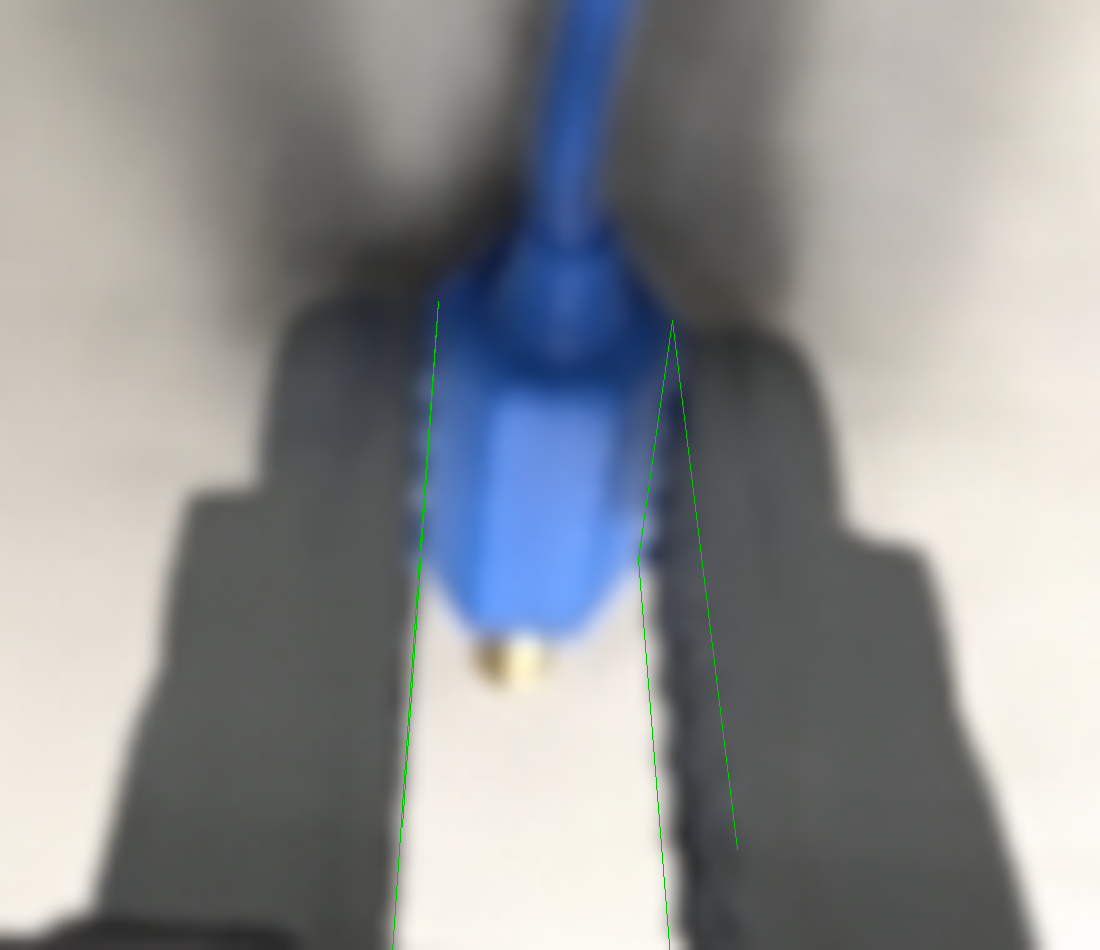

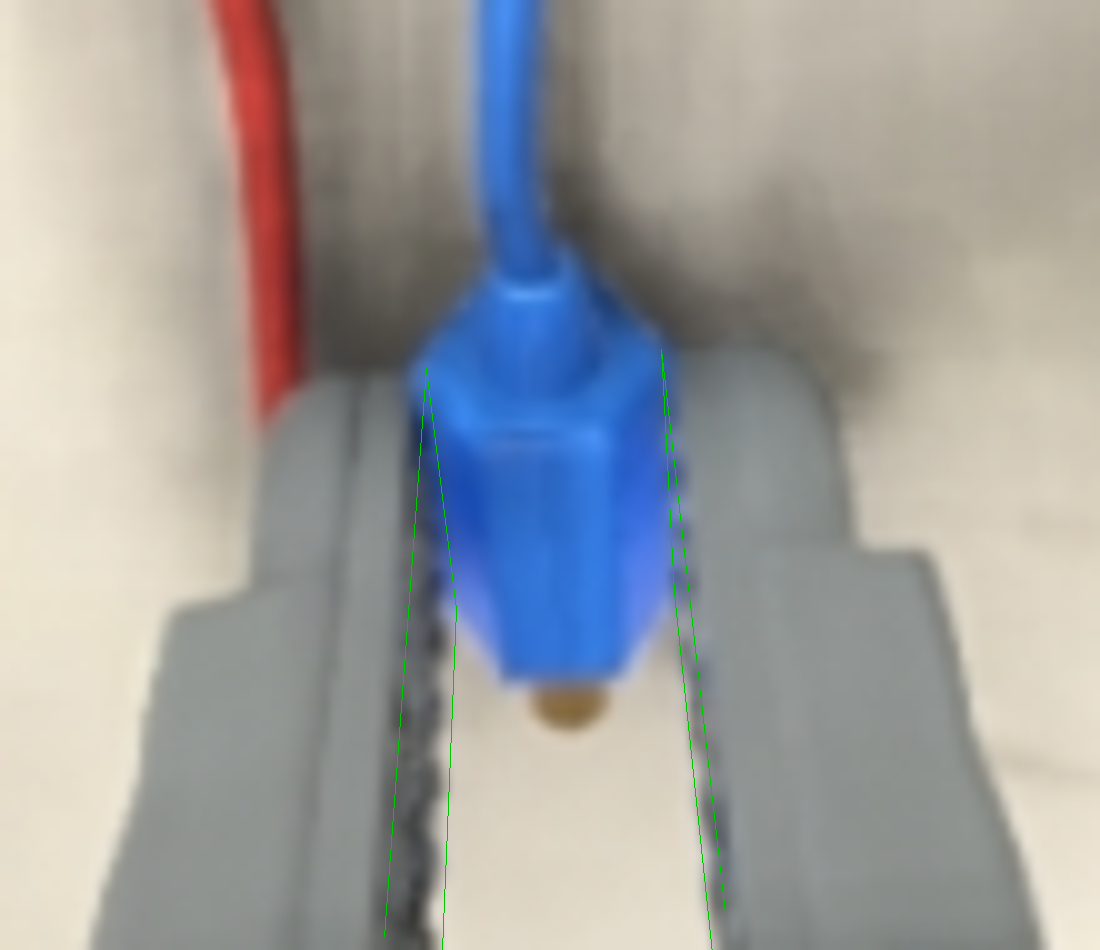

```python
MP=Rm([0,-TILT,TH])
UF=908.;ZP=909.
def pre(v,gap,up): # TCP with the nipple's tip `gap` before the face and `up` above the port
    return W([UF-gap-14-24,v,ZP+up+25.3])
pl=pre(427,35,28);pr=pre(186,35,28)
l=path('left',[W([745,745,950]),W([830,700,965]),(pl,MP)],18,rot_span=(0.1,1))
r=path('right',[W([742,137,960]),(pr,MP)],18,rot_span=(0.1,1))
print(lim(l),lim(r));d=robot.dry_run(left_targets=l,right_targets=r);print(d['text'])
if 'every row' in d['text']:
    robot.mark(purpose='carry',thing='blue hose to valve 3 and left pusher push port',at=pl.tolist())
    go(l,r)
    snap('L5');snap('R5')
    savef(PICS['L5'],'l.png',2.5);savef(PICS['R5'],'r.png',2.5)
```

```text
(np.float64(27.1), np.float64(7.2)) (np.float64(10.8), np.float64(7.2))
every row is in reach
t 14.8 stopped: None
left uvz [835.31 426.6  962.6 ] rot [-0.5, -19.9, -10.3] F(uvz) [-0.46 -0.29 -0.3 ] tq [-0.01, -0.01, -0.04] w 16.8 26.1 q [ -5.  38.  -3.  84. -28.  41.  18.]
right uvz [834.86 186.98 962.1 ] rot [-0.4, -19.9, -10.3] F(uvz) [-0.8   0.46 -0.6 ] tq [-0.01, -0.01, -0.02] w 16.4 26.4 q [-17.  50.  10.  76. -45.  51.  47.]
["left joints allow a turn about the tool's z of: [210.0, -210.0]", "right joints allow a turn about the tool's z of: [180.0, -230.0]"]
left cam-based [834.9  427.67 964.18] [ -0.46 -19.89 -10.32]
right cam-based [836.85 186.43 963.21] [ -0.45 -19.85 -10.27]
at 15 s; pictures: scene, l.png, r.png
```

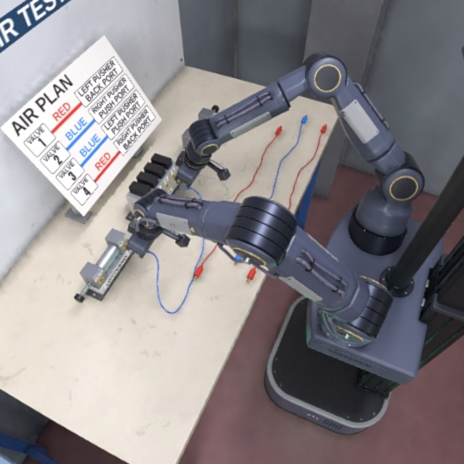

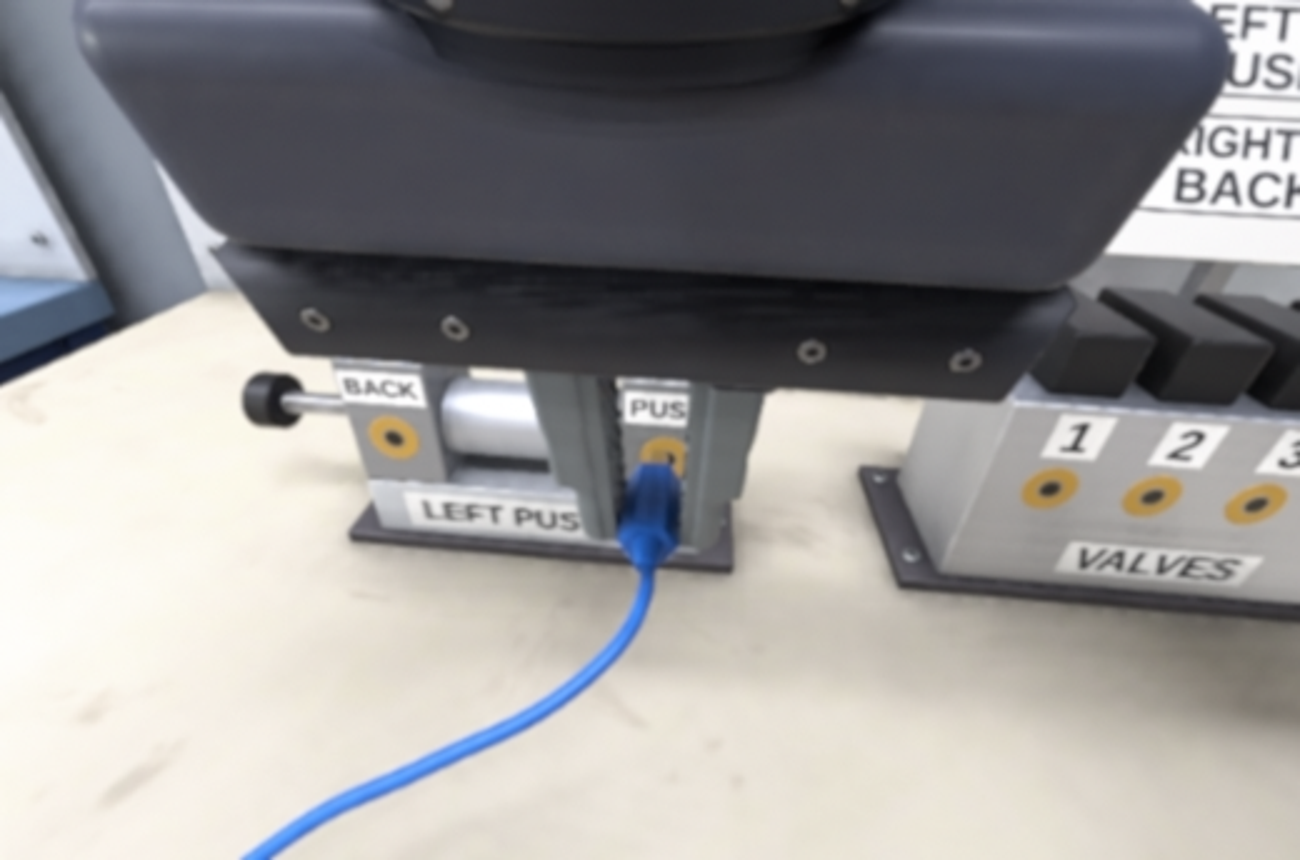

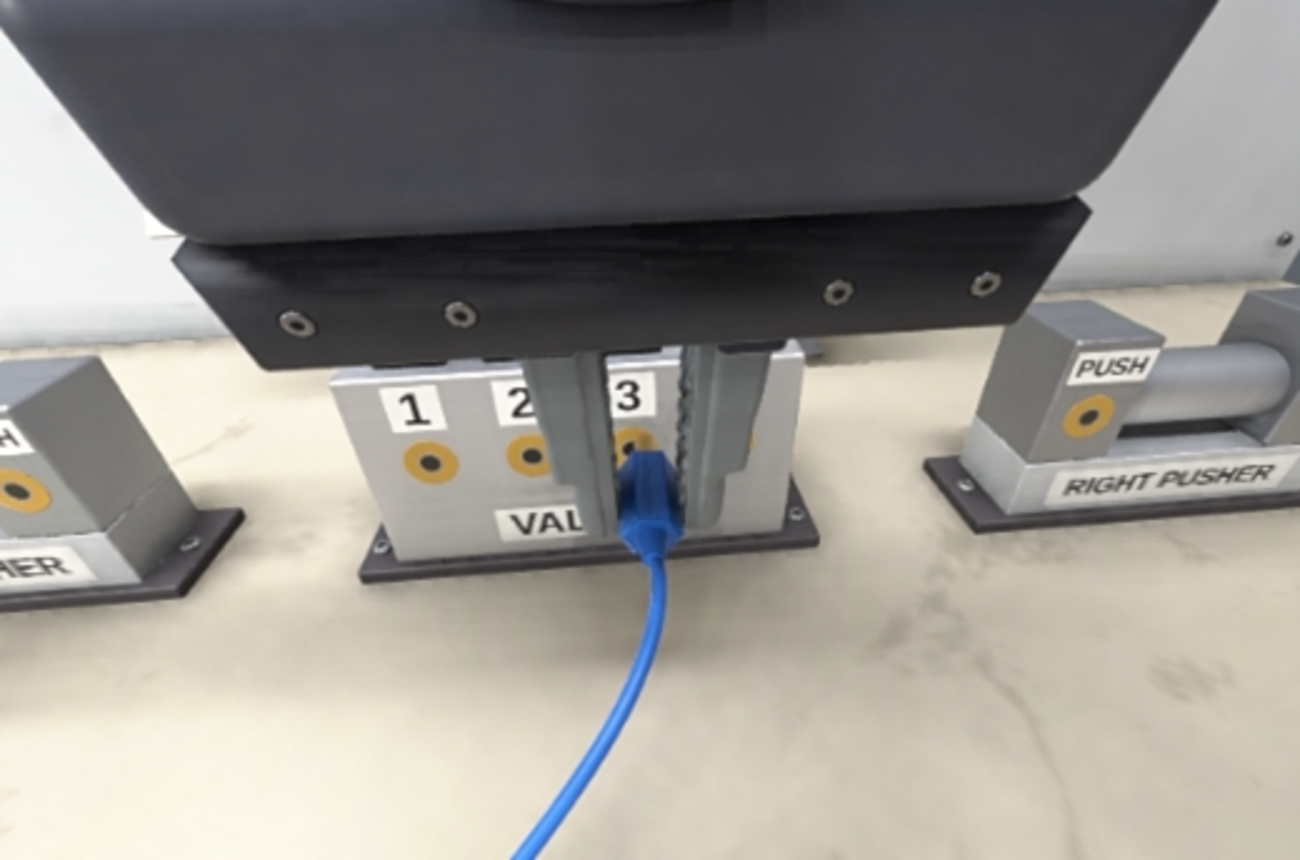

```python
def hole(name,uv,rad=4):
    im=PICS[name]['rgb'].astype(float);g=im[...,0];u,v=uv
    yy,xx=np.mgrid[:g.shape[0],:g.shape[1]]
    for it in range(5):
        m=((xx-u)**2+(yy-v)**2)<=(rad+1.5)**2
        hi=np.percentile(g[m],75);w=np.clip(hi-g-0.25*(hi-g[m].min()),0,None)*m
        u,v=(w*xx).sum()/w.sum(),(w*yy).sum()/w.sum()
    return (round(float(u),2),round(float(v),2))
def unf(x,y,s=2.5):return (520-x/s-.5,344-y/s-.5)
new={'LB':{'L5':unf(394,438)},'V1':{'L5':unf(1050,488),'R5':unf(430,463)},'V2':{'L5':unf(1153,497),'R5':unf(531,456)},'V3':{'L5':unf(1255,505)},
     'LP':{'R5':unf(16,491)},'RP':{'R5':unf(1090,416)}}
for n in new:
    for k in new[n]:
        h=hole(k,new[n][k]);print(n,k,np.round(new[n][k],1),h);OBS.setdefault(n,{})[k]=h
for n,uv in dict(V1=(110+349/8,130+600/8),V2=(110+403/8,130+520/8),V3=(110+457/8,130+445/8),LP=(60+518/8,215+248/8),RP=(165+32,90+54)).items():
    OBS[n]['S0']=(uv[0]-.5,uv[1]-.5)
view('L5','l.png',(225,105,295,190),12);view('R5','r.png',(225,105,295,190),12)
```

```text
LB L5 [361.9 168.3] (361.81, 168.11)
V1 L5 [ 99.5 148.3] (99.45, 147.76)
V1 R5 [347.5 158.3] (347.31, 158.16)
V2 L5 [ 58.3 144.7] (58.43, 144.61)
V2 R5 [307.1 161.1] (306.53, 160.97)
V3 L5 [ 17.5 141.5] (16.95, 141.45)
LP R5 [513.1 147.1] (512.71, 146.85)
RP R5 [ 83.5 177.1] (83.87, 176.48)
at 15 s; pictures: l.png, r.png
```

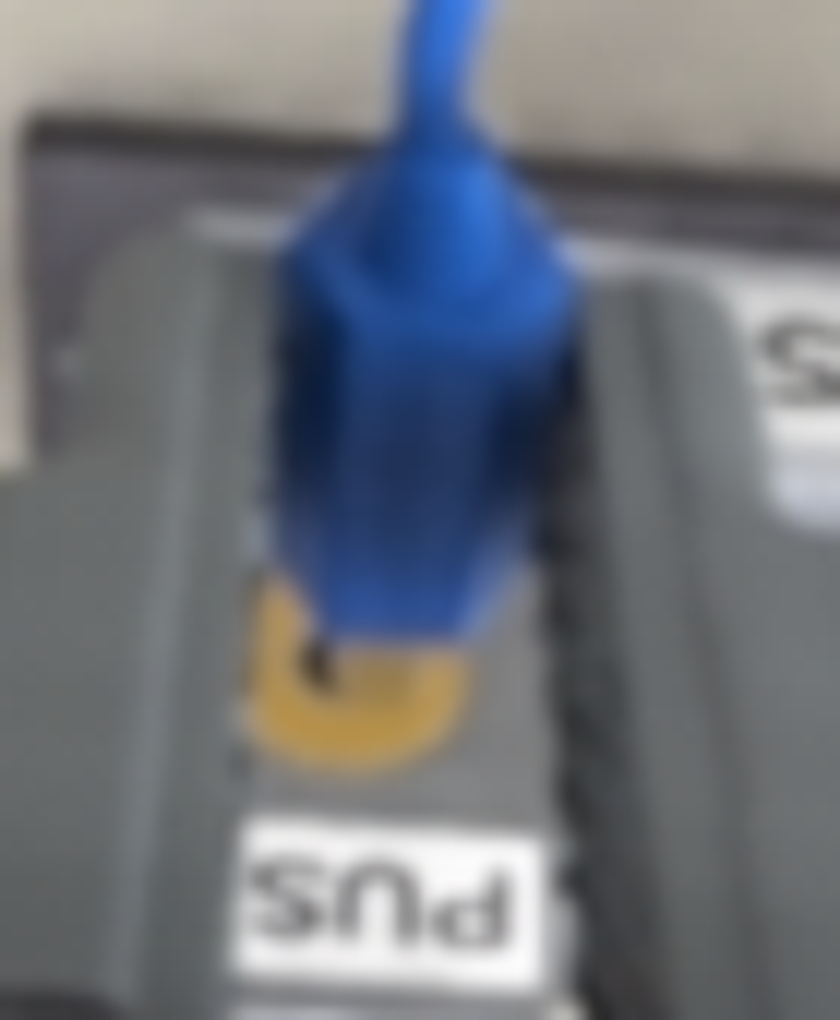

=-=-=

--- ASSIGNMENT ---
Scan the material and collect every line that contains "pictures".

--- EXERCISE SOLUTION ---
at 15 s; pictures: scene, l.png, r.png
at 15 s; pictures: l.png, r.png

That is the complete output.